Depression doesn't have a cure, but it has periods of being okay. I
chose not to medicate myself, but mostly because the treatments can be 
costly. Not only do you have prescriptions to fill, but you have to 
relive your demons in front of a total stranger. I can do that in the 
privacy of my own home. When a demon, from my past, rears its ugly 
head, I deal with it in my own way. I face down the problem and see it 
for the way it really was and not the way I've always looked at it. 
Then it becomes a tamed animal I can pull out and discover in some new 
ways. I can experience it for the positive aspect it has on my life now 
and not the negative one it had at the time it occurred. 

Three things have happened to let me do things this way now, besides
growing up and realizing I was acting like a child, two of them were 
traumatic.
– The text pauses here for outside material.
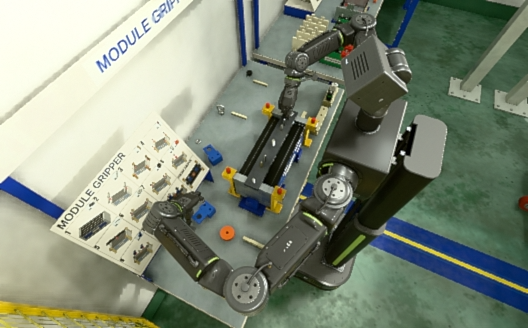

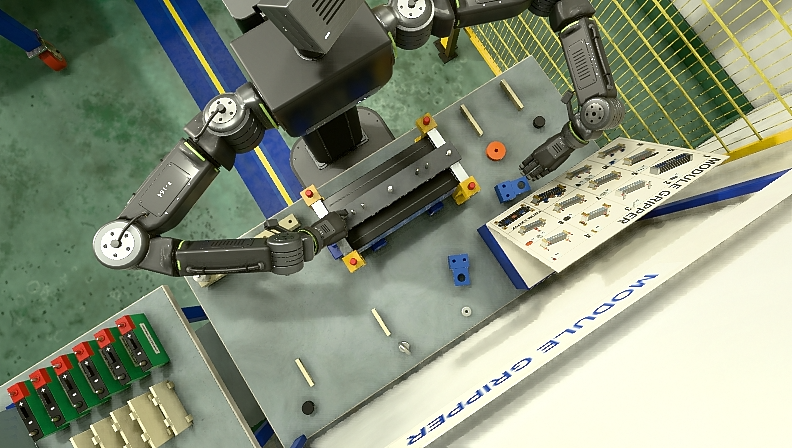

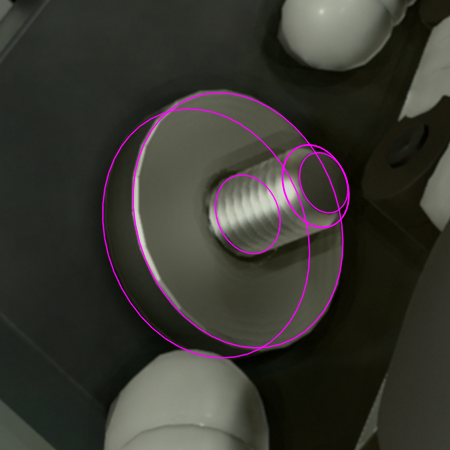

The first one was my daddy had open-heart surgery. The 
thought of losing my daddy was something I don't ever want to face 
again, even though I'll lose him for good one day. Seeing my daddy in 
so much pain, and being that sick, changed the way I see things in my 
own life. I understand the positive things I can be now. I can be the 
woman I've dreamed of becoming. I don't have to be a woman dying with 
depression, but a woman LIVING with depression. The second thing was my 
husband getting high blood pressure. It's not a major thing these days, 
but it changed the way I look at him. Knowing that I could lose him 
also has changed the way I feel about him, I now know he's my soul 
mate. I can't live without him in my life, nor do I chose too. The last 
was my getting offline for a while. When my daddy got sick I chose to 
be the one to stay with him in the hospital and get him on the road to 
recovery. I decided he was more important then being online. I haven't 
gotten back online yet, it's been almost three years since Daddy got 
sick. Then my husband got sick and I chose to stay offline to grow old 
with him for a while. 

When I search in the mirror now, I can still see the demons in it, but I
also receive so much more. I sense the love I have for my family and 
for myself. I can appreciate my parents the way they really are and not 
the way I've imagined them to have been all these years. I spy my 
brother for the man he's become and love him for that and the child he 
was back then. I envision the man who saved me from a life without love 
and I discovered the children I'm proud to say I'm the mother of. I 
also glimpse something I've never seen before, a survivor, because more 
than anything that's what I am today. I've survived the agony of losing 
a parent before I got to know him. I've endured being abused by the 
ones I was using in return. I've abided the love of an abuse 
ex-husband. I've suffered  the feeling of being unlovable to another 
man. But, most of all, I've survived myself. That may not make much 
sense to you, but to me it's the thing I'm most proud of. I can hold my 
head up high and say I've come through the worst life has to offer and 
I can't wait for the abundant things that is yet to come.